Don’t do it. Don’t you dare look at your phone. Stop! Why are you reaching for it when I specifically told you--
--ooh, new friend request! I haven’t seen her for years! It wouldn’t hurt to go ahead and accept it, seeing that it shouldn’t take more than three seconds.
...Two hours. I don’t even know how that happened. I’ll just go ahead and close that tab and pretend that was two hours spent not watching cat videos or taking quizzes on what color unicorn I am.
Deep breath. Refocus. Write.
Tap tap tap tippity tap tip tap.
I think I’m done. Let me just check my word count one last time… and now I’m 500 words above my quota. How did that happen? Oh well, over prepared is better than underprepared I guess.
Reading through it again, I can’t help but shudder in terror. Instead of freeing the attractive, smooth-talking angel, I’ve unleashed the thug so covered in scars and tattoos that no one would touch it with a ten foot pole. My finger hovers over the delete button.
Click… click… click…
No, I’ve spent over two hours bringing this to life, and even though it is as hideous as a naked mole rat crossbred with a blobfish, it is still mine. Maybe I should give it another chance. I’ll take a look at the monstrosity I’ve created tomorrow. Or next week. Or never.

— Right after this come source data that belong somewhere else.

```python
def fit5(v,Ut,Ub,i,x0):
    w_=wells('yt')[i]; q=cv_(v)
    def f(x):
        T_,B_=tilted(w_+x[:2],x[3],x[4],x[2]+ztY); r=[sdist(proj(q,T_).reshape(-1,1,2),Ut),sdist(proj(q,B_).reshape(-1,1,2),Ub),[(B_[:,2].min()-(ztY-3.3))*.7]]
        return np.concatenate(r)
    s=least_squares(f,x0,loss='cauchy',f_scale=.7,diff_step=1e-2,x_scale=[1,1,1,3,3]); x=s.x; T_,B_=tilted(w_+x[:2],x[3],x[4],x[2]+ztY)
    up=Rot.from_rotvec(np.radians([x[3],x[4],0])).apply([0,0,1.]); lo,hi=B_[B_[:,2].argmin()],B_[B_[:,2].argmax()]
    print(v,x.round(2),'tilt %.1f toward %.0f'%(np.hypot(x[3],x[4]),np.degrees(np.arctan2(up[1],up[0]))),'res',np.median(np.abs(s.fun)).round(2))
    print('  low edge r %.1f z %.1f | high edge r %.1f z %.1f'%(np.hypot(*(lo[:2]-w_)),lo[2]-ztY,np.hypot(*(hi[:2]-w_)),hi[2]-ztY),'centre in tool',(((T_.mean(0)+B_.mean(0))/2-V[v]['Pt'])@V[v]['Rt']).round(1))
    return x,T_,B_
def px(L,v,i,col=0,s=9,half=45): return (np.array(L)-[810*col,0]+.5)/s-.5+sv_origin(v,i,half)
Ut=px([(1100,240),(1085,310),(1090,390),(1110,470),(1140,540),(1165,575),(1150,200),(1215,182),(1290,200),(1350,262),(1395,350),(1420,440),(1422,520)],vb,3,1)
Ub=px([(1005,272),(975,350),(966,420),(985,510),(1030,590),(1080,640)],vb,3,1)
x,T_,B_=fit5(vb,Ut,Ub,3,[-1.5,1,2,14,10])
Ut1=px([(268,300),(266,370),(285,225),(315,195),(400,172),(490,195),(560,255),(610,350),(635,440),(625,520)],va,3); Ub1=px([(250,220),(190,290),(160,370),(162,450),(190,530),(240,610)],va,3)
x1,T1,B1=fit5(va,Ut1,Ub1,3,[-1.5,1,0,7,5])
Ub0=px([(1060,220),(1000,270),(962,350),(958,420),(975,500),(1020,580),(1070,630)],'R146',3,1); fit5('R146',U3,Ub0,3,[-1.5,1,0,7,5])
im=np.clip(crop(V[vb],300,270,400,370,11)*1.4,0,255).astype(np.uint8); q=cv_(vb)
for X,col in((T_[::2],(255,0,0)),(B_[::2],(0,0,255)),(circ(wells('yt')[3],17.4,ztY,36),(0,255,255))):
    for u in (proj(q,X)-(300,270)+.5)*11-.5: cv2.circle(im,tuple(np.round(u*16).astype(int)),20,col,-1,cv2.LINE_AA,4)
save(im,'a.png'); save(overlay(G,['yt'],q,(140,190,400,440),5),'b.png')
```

It’s amazing what a good night's rest can do to refresh your mind. A month’s rest is even better, and looking at it with fresh eyes makes me realize that it isn’t near as bad as I imagined.
Now all that’s left to do is to hit that submit button and feel all my self doubt flow back inward. Then I can take a month to recuperate, and start choosing the candidate for my next jailbreak.
My brain is already starting to pound from all the ideas.